Cota Chinesa Limita Exportação de Carne Bovina Brasileira em Agosto
As exportações brasileiras de carne bovina registraram uma significativa retração em agosto deste ano, com uma queda de 27,1% em volume na comparação com o mesmo mês de 2025. Em termos de valor, a redução foi de 19,7%, totalizando US$ 1,2 bilhão exportado, contra os US$ 1,5 bilhão do ano anterior.
Este recuo está diretamente ligado ao atingimento da cota de compras estabelecida pela China, principal parceiro comercial do Brasil nesse segmento. O país asiático impõe um limite de 1,106 milhão de toneladas para a entrada de carne bovina sem a aplicação de uma taxa adicional de 55%.

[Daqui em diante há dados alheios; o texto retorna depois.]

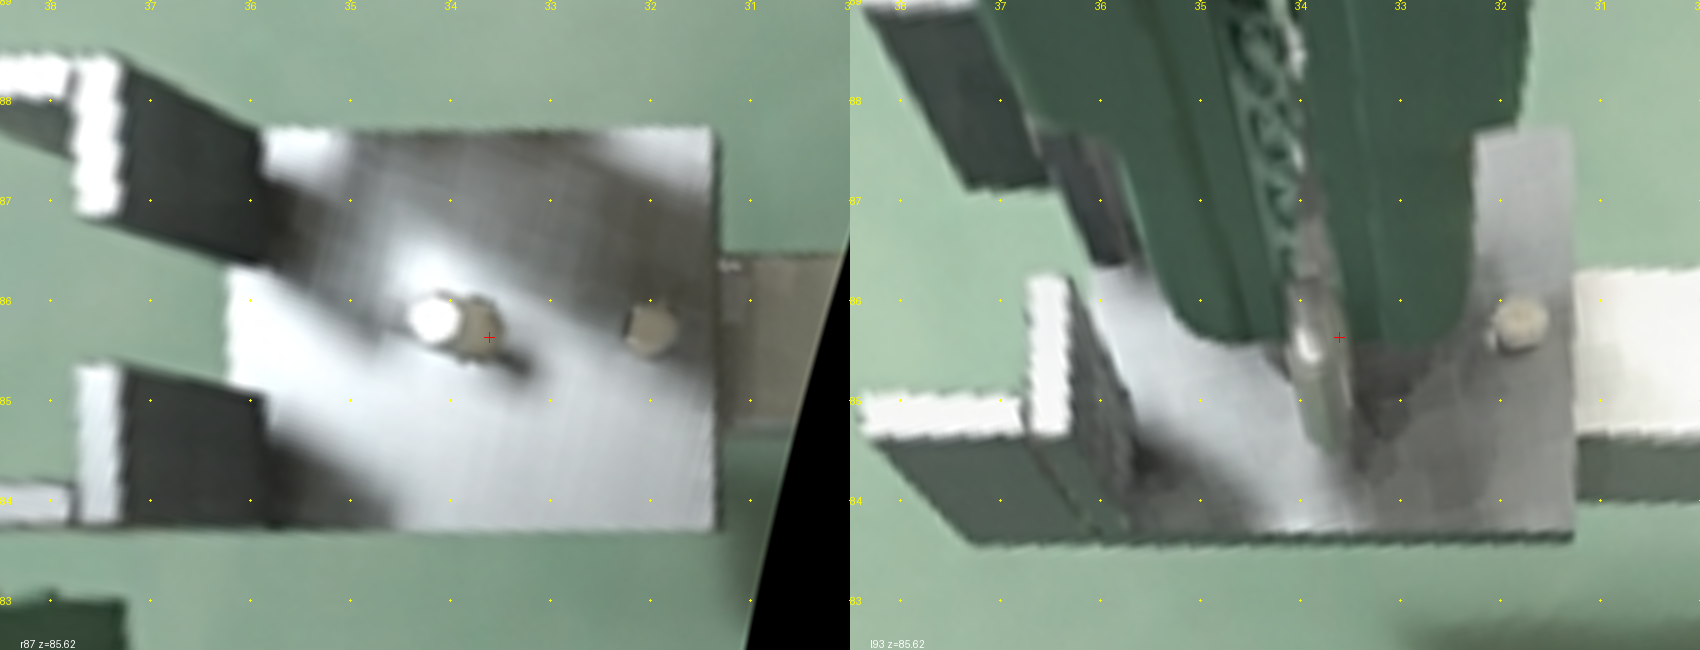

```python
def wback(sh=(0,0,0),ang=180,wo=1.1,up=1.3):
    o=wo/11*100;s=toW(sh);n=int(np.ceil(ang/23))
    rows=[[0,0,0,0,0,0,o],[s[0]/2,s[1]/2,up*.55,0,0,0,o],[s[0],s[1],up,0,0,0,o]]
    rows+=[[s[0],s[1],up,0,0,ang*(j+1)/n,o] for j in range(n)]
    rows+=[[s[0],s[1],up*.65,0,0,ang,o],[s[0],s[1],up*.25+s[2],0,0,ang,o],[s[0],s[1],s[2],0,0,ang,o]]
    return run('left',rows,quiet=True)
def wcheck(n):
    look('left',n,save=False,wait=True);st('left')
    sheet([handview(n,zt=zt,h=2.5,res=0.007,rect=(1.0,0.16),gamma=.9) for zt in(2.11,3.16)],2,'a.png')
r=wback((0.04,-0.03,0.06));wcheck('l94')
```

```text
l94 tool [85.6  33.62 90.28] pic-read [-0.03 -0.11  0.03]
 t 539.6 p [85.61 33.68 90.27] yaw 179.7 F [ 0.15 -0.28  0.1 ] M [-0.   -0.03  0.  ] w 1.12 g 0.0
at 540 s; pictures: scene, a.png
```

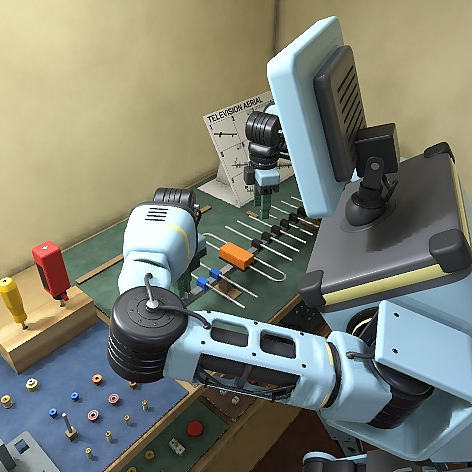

O Ministério do Comércio da China comunicou oficialmente ao Brasil, em 10 de agosto, que a utilização dessa cota havia alcançado 90%, sinalizando o iminente impacto nas exportações. Conforme informações divulgadas pelo Ministério do Desenvolvimento, Indústria, Comércio e Serviços (Mdic), essa redução nos embarques era esperada.
Impacto da Cota e Estratégia dos Exportadores
Herlon Brandão, diretor do Departamento de Estatísticas e Estudos de Comércio Exterior do Mdic, explicou que os exportadores tendem a reduzir os volumes embarcados quando se aproximam do limite da cota. Essa estratégia visa evitar a incidência da tarifa adicional, que encarece significativamente o produto.
Esse movimento explica a perda de força das vendas brasileiras de carne bovina para o mercado chinês durante o mês de agosto. A dinâmica de mercado demonstra a sensibilidade do setor às políticas comerciais internacionais e a importância da China como destino das exportações.
Desempenho Anual Mantém Crescimento Apesar da Queda Mensal
Apesar do desempenho negativo em agosto, o cenário acumulado de 2026 permanece positivo para as exportações de carne bovina. De janeiro a agosto, o volume total de carne resfriada e congelada exportada pelo Brasil apresentou um crescimento de 4,7%.
Em valor, o aumento no acumulado do ano foi ainda mais expressivo, atingindo 22,3% na comparação com o mesmo período do ano anterior. Isso indica que, a longo prazo, o setor continua a expandir sua presença no mercado global.
Exportações para a Ásia e Influência Chinesa
A China também exerceu influência no desempenho geral das exportações brasileiras para o continente asiático. Em agosto, os embarques para a Ásia recuaram 19,2% em volume e 10,9% em valor, refletindo o impacto da cota chinesa.
Contudo, o acumulado de janeiro a agosto para as exportações brasileiras para a Ásia demonstra resiliência. Nesse período, as vendas para o continente avançaram 15% em valor e 3,3% em volume, evidenciando a importância estratégica da região para o agronegócio brasileiro.